Романтика и сентиментальность, лунный свет, чердачные окна и одиночество - все это раздражает как слезы в бразильских сериалах. Мало того, что я не выспался, с рассветом ко мне пришли головная боль и тоска. Телефон зазвонил, когда я брился.

- Коль, с Сергеем беда, - хрипло сказала Ольга. - Он в реанимации.

- Что стряслось? - испугался я.

- Перебрал с охранниками на стоянке и упал с путепровода на обратном пути. Я с часу ночи сидела с ним в больнице, он ни разу не пришел в сознание.

- Почему ты не разбудила меня? - рассердился я. - Господи, этого нам еще не хватало! Откуда ты знаешь, что он пил с охранниками?

- Приехал он на стоянку, разумеется, трезвым. Он за рулем не пьет, это всем известно. Упал по дороге домой, видимо, тачку поймать не смог, вот и отправился пешком. Ну, а на счет, почему не разбудила, я решила, что, просидев ночь, день уже не выдержу, и лучше бы ты сменил меня. Мало ли, что может случиться? Нужно, чтобы кто-нибудь обо всем позаботился. Я приехала домой, чтобы вздремнуть и устроить Маришку, а ты мог бы поехать в больницу, подежурить.
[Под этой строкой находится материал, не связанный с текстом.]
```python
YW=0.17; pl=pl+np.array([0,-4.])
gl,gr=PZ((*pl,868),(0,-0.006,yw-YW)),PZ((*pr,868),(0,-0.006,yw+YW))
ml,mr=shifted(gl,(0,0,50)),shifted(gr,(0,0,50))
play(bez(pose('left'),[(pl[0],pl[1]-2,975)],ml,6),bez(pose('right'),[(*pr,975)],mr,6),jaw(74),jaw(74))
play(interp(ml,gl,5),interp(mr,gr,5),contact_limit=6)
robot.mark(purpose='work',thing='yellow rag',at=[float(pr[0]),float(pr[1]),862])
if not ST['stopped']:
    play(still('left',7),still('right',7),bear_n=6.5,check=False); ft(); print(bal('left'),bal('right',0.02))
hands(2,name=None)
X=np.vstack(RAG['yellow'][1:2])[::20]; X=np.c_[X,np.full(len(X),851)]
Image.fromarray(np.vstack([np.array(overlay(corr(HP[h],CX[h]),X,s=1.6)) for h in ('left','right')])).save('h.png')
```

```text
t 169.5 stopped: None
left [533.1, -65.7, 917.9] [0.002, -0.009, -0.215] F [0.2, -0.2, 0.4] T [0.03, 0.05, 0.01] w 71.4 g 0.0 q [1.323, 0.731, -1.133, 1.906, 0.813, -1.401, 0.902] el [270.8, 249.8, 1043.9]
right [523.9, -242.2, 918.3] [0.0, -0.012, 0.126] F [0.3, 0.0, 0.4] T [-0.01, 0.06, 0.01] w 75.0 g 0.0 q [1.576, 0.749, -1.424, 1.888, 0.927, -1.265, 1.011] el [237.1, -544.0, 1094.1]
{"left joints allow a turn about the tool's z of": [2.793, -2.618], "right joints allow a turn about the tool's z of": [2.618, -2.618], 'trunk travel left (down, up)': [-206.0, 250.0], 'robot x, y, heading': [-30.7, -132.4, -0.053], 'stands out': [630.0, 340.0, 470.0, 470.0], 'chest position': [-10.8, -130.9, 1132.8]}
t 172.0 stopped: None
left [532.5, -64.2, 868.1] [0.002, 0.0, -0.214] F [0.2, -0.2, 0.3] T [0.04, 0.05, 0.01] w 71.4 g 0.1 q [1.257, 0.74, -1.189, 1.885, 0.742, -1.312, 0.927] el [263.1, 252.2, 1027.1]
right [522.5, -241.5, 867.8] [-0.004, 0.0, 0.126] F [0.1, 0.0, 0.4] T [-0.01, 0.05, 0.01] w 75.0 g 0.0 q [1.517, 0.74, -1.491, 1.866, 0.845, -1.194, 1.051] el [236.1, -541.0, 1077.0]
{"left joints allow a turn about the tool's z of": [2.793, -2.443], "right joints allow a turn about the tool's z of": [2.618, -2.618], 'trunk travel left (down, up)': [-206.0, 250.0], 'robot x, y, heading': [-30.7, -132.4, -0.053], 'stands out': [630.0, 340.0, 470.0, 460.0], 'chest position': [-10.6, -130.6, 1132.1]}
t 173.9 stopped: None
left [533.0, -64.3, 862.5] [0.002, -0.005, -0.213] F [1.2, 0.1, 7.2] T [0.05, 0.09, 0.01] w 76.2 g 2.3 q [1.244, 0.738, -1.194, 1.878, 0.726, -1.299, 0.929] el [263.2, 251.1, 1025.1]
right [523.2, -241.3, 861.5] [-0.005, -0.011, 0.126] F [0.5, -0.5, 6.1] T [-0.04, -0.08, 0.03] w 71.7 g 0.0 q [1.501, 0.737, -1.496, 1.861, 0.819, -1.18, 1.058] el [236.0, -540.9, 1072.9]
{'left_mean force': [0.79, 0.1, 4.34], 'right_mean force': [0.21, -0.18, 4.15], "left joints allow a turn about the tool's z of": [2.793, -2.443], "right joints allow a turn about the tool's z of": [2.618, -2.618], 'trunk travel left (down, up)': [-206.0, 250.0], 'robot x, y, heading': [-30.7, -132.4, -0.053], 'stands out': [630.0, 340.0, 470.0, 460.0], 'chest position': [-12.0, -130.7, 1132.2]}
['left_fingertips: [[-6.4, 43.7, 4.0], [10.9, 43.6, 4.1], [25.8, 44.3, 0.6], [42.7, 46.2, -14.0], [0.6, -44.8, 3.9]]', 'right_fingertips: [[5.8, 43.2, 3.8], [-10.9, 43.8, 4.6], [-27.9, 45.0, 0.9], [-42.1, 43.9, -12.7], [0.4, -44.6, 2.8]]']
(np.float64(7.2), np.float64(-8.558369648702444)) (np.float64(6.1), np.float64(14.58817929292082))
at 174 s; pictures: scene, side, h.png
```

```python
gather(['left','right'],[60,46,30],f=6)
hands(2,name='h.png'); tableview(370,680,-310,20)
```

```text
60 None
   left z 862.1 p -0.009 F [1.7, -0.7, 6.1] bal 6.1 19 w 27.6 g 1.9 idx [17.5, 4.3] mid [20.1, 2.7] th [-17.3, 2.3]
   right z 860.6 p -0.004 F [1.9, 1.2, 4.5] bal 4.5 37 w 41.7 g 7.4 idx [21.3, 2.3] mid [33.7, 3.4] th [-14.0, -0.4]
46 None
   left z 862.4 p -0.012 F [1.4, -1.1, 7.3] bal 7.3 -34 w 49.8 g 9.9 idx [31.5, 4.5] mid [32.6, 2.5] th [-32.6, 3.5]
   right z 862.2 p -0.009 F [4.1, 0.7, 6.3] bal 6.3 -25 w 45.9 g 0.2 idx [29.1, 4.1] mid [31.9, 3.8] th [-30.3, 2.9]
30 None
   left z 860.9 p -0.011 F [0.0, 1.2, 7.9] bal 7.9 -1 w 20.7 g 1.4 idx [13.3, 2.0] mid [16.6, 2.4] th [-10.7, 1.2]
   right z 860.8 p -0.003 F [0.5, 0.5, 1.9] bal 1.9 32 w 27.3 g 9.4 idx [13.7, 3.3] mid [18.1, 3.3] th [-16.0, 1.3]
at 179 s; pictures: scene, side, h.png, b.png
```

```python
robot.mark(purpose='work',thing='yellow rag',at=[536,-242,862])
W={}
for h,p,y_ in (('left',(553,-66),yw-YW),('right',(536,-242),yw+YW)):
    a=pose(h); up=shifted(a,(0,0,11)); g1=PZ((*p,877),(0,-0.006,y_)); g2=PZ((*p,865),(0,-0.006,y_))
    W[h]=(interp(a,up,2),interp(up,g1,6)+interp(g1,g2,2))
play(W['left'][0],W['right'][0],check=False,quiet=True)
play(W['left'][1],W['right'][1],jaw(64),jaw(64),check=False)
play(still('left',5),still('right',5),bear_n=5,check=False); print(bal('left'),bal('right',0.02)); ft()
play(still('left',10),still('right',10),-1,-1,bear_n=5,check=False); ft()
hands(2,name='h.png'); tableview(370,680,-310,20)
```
- А врачи? Нужны хорошие врачи!

- Я уже всех подняла на ноги. Там все наши.

- В каком он состоянии?

- Сильное сотрясение, кровоизлияние внутренних органов, переломы обеих ног, открытый перелом руки и множественные ушибы. Они говорят, что состояние тяжелое, но стабильное, - Ольга никогда не скажет просто. Ставить диагнозы - ее любимое занятие.